大型車の車輪脱落事故が増加していますので、以下の事故防止対策について積極的な取り組みをお願いいたします。
1.事業主・会社代表者の方へ
車輪脱落事故防止のための「お・と・さ・な・い」のポイントについて、自社内の整備管理者、運転者及びタイヤ脱着作業者に周知徹底を図ってください。
2.整備管理者・補助者の方へ
作業時間に余裕を持った、計画的なタイヤ脱着作業を実施してください。特に降雪地を運行する車両がある場合は、積雪予報が発せられた際に急な交換とならないよう十分配慮して、自社内でタイヤ脱着作業を行う際は、正しい知識を有した者が実施してください。
・著しくさびたホイール・ボルトやホイール・ナット、ディスク・ホイールでは、適正な締付力が得られないため、タイヤ脱着作業時に点検・清掃や潤滑剤の塗布を行っても、さびが著しいディスク・ホイールや、ひっかかり等の異状がありスムーズに回らないホイール・ボルト及びホイール・ナットは、使用せず交換してください。
・車輪脱落事故の多い左側後輪について重点的に点検してください。
・積雪地域や舗装されていない道路を走行する大型車について、入念に点検してください。
・増し締めをやむを得ず車載工具で行う場合の実施方法を運転者やタイヤ脱着作業者に指導してください。
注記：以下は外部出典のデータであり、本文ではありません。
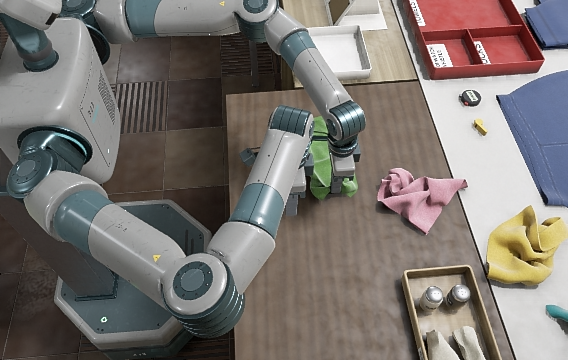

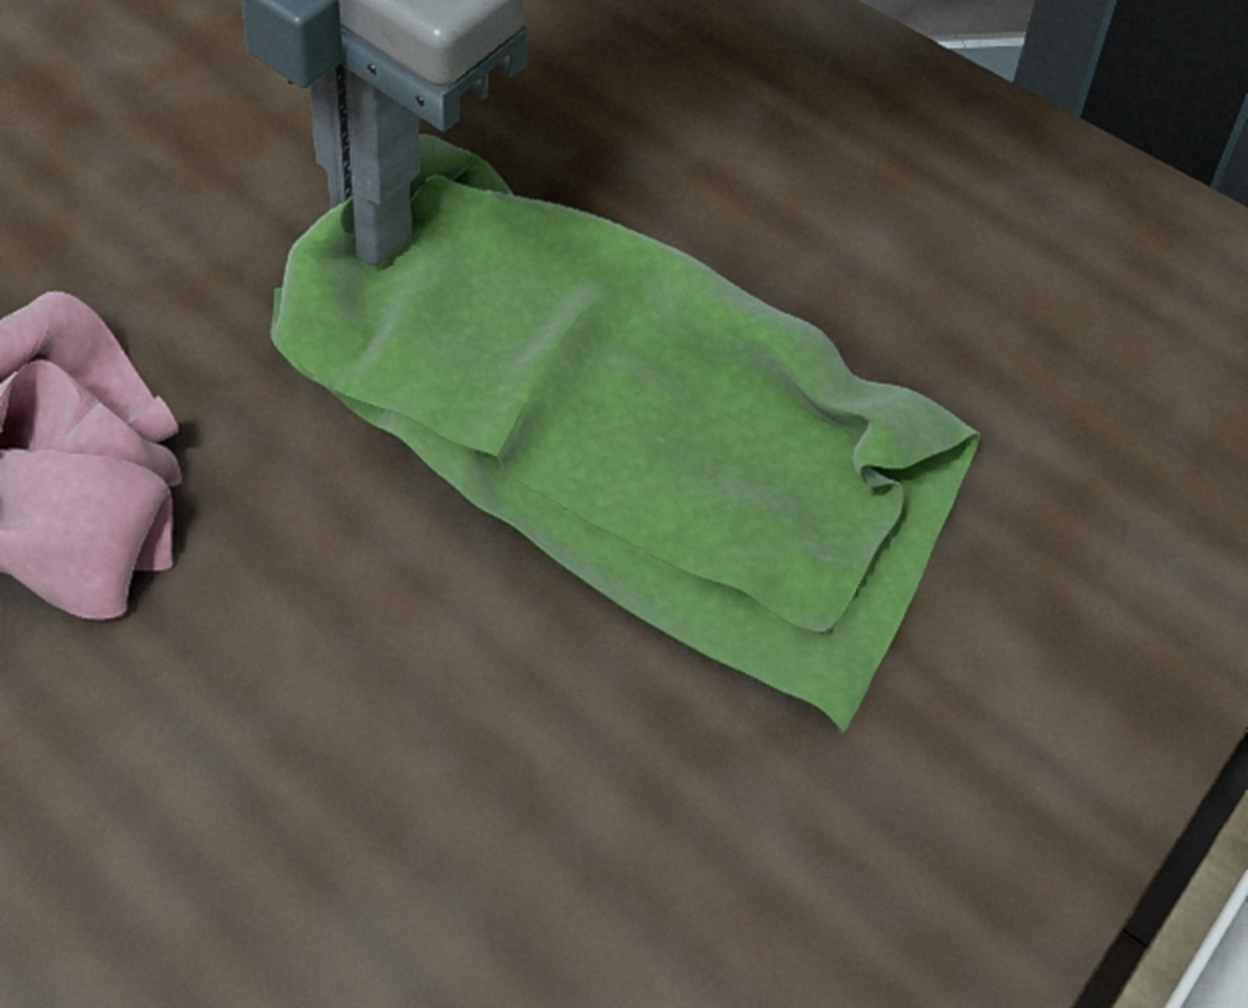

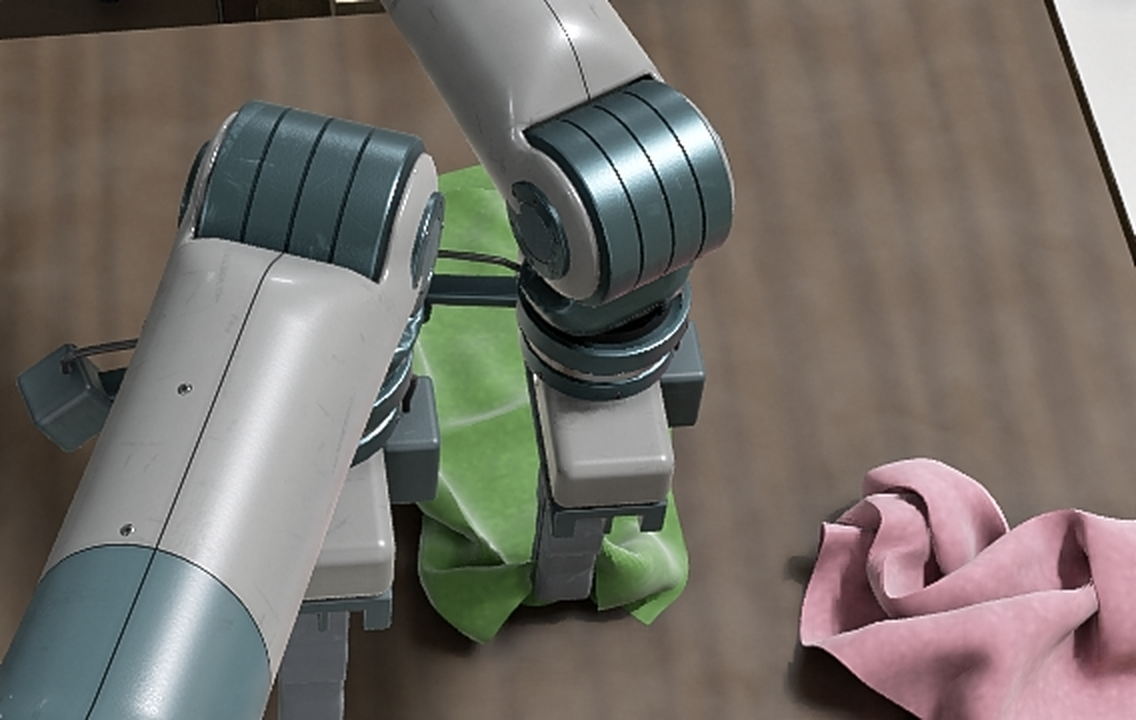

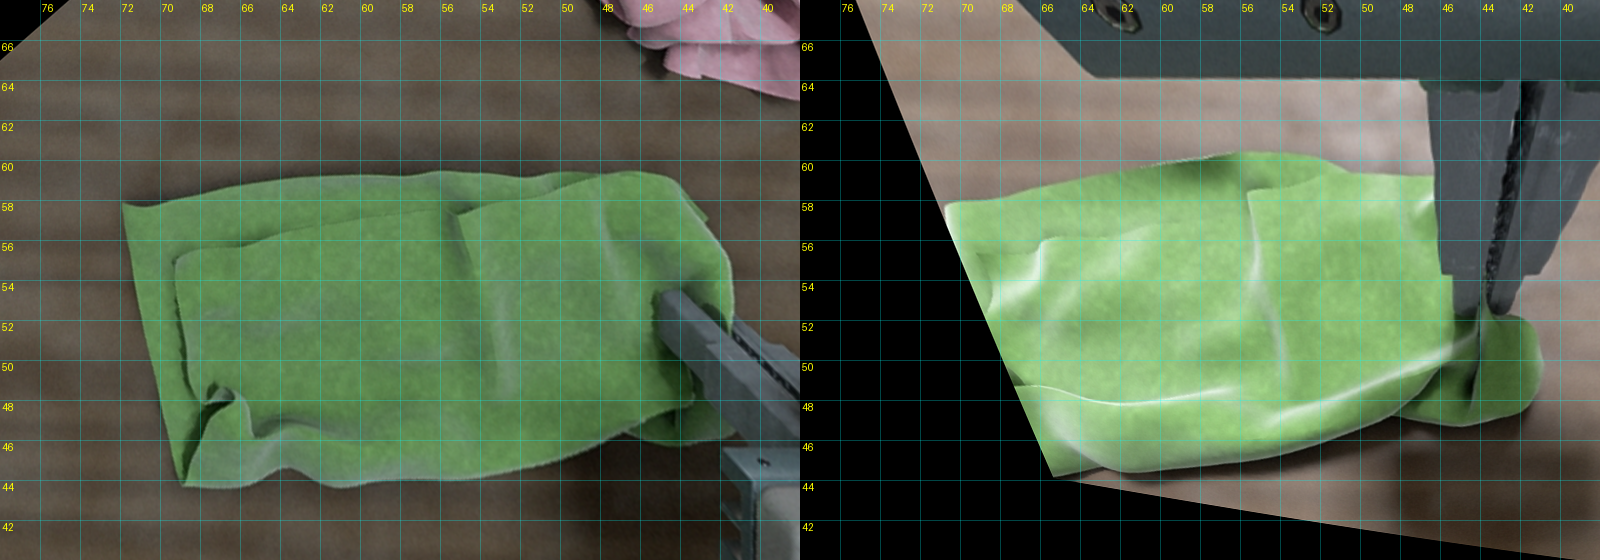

なお、車載工具で増し締めを行った場合は、必ず帰庫時にトルク・レンチを使用して規定のトルクで締め付けてください。
・また、トルク・レンチは校正が必要ですので留意してください。
3.対策のポイント
依然として、自社でタイヤ脱着した大型車による車輪脱落事故が多発していることを踏まえた対策
自社内で大型車のタイヤ脱着作業を行うときは、作業者に「タイヤ脱着作業管理表」に沿って作業を実施し、その結果を記録してください。
・タイヤ脱着作業完了後、「タイヤ脱着作業管理表」をもとに適正なタイヤ脱着作業が行われていることを確認してください。
・「タイヤ脱着作業管理表」を使用し、増し締めの実施結果を記録してください。
・点検実施者に「日常点検表」を使用し、「ディスク・ホイールの取付状態」の点検を確実に行ってください。
・増し締め実施後、点検ハンマによる確認手法、ホイール・ナットへマーキング(注1)を施す、又は、インジケーター類を装着し、それらのずれを確認する手法により、ホイール・ナットの緩みの点検(注2)を確実に確認してください。
注1 ホイール・ナットへのマーキング(合いマーク)は、目視によりホイール・ナットの緩みを確認可能とする措置であるため、以下の点に留意して施工する。
・マーキングは、対象となるナットが緩んでいないことを確認し、施工する必要がある。
・マーキングは、ボルト、ナットに連続して記入する。できれば、座金、ホイール面まで連続して記入することが望ましい。
・マーキングは増し締め実施後に施工する。
・タイヤ脱着時にマーキングを施工したときは、増し締め実施後に再度、マーキングを施工する。この場合、以前のマーキングを消して新たに施工するか、以前のマーキングは残し色違いのマーキングを施工するかのいずれかによる。
・マーキングが確認しやすい色(白色、黄色等)を使用する。また、マーキングのずれが目視で判別できるよう、適当な太さで施工する。
・マーキングの記入に使用する塗料は、屋外使用に適し、雨や紫外線等に対して耐久性のあるものを使用する。(例:油性顔料インキ)
注2 ISO 方式のホイールにおいて、「ホイール・ナットの緩み」の点検を、ホイール・ナットへのマーキング又はインジケーター類による合いマークのずれの確認により行っても差し支えない。